I enjoyed the episode, but I thought that several of the characters got hit by the Stupid Stick, especially as they were escaping towards the end. I couldn't understand why the real Doctor couldn't just have disintegrated monster-Jen - if they hadn't stopped to chat and hug and say goodbye, there would have been plenty of time. It was for the most part entertaining and stylish, but let down slightly by lapses in logic.
It shows some of the advantages and dangers of a more complex story arc. On the one hand, the cliffhanger was amazing - this is probably the best story arc Doctor Who has done, although a lot will depend on how well it is resolved. On the other hand, it didn't quite fit with the rest of the story, and undermined it as a standalone.

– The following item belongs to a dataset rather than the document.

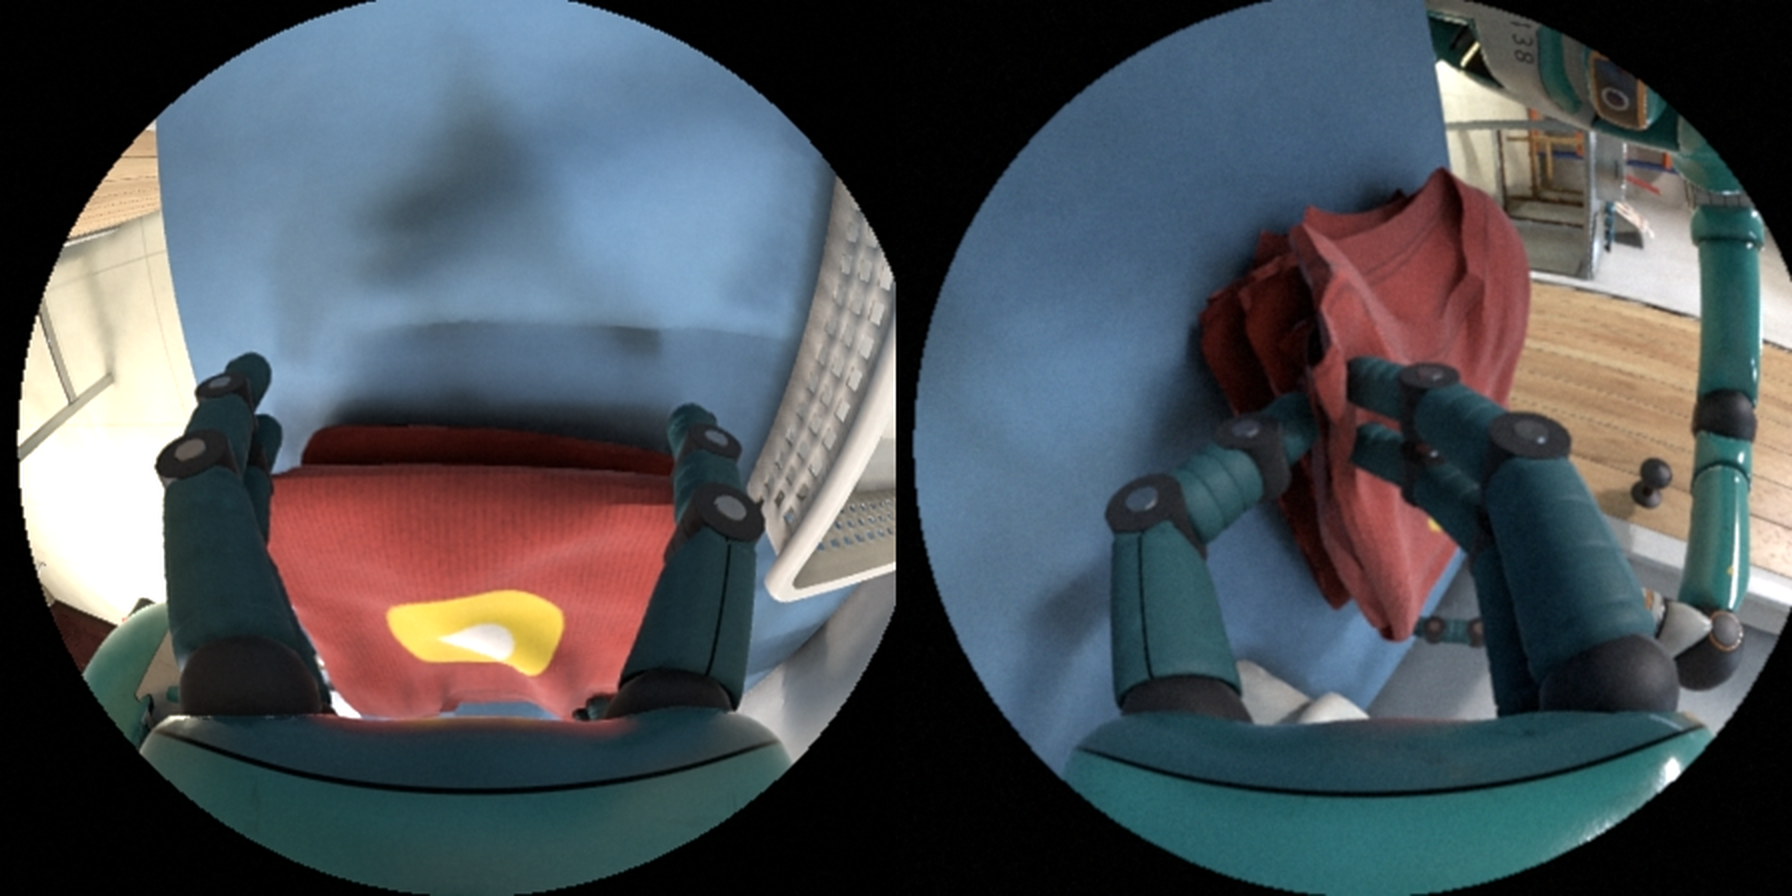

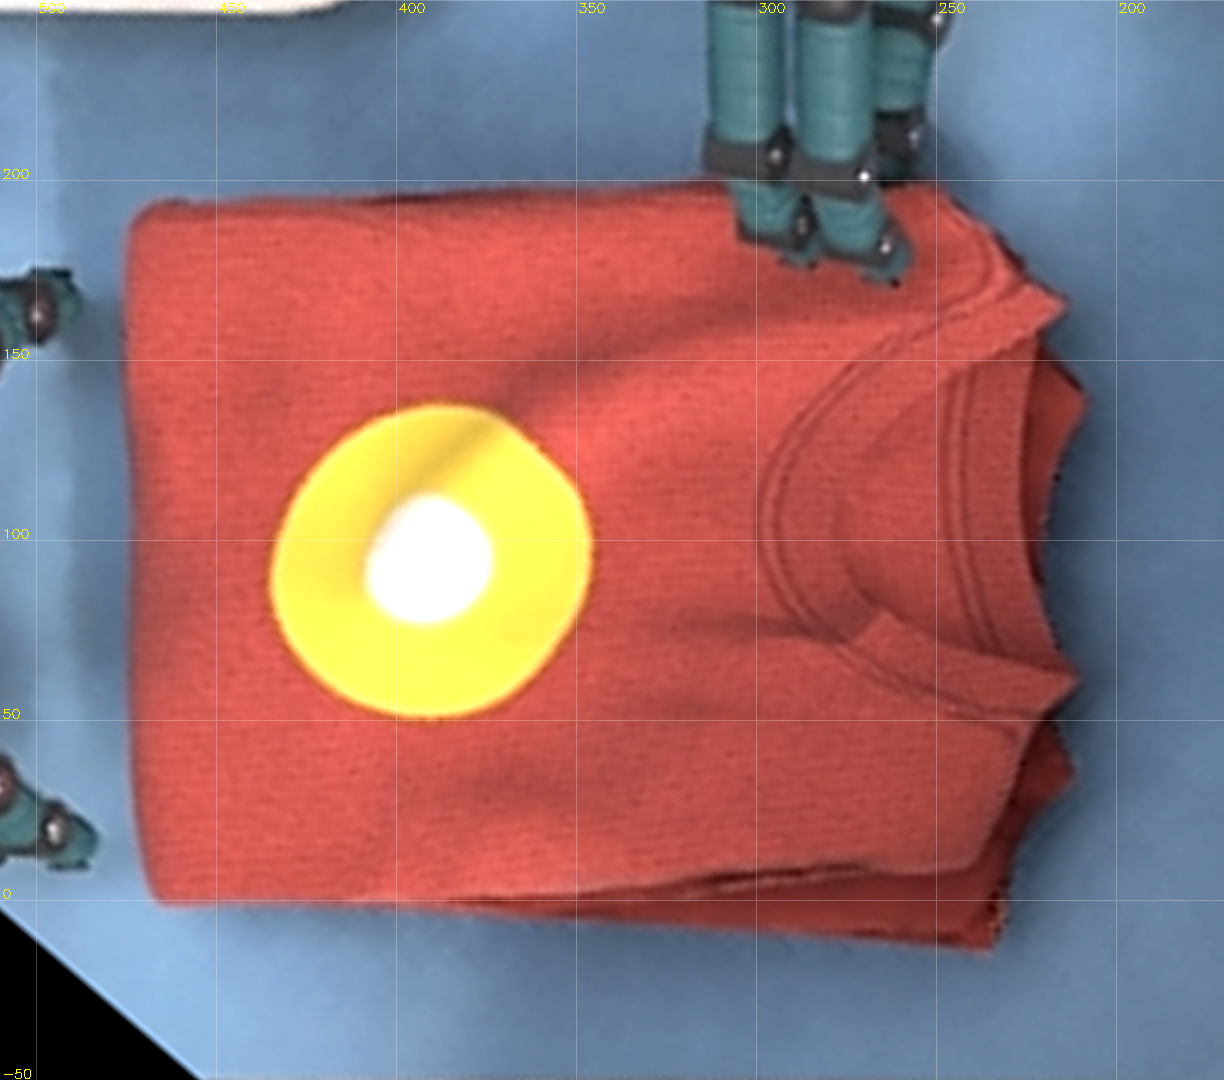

Particularly, melting Amy at the end seemed a bit odd after all the "Gangers are people too" stuff - I think it needed to be explained more clearly. All the pieces of information were there - that the original Gangers were just 'avatars' for the humans until the storm hit; that the version of the Flesh the humans were using is a more primitive version; and that the Doctor was simply breaking the connection between the real Amy's consciousness and her Flesh duplicate. All it needed to make it clear was for Rory to go "You killed her!" and for the Doctor to say why that wasn't the case, just to join the dots.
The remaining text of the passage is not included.